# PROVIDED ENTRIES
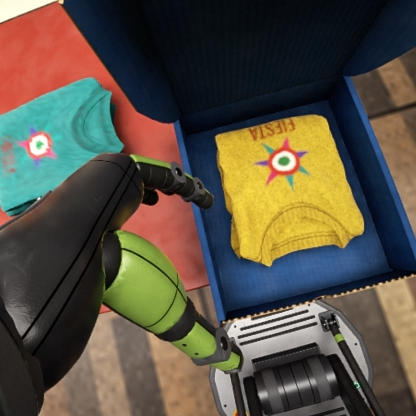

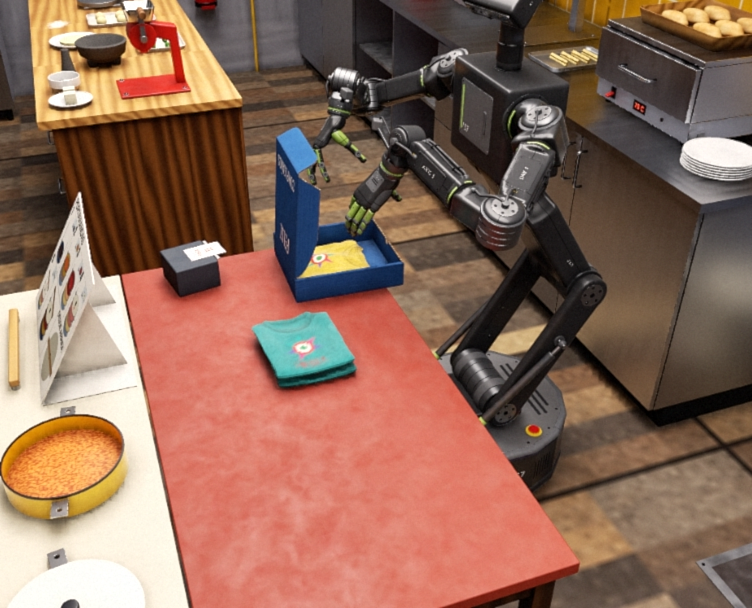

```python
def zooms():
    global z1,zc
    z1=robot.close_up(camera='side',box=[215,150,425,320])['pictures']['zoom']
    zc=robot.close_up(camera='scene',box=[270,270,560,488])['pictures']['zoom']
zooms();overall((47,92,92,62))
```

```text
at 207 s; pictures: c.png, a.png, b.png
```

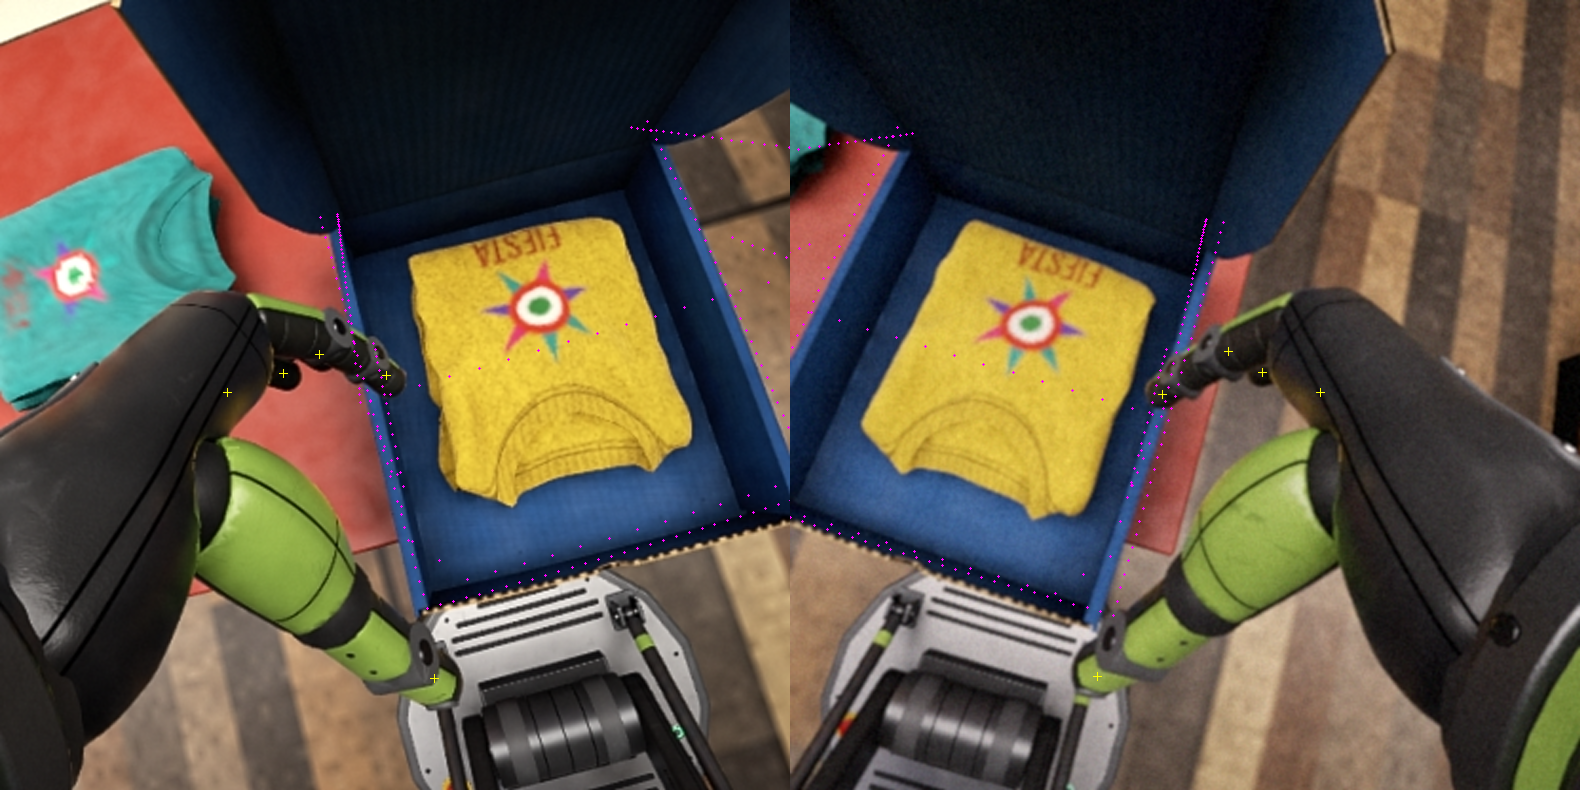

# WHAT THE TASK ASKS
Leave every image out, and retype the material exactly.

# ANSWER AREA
```python
def zooms():
    global z1,zc
    z1=robot.close_up(camera='side',box=[215,150,425,320])['pictures']['zoom']
    zc=robot.close_up(camera='scene',box=[270,270,560,488])['pictures']['zoom']
zooms();overall((47,92,92,62))
```

```text
at 207 s; pictures: c.png, a.png, b.png
```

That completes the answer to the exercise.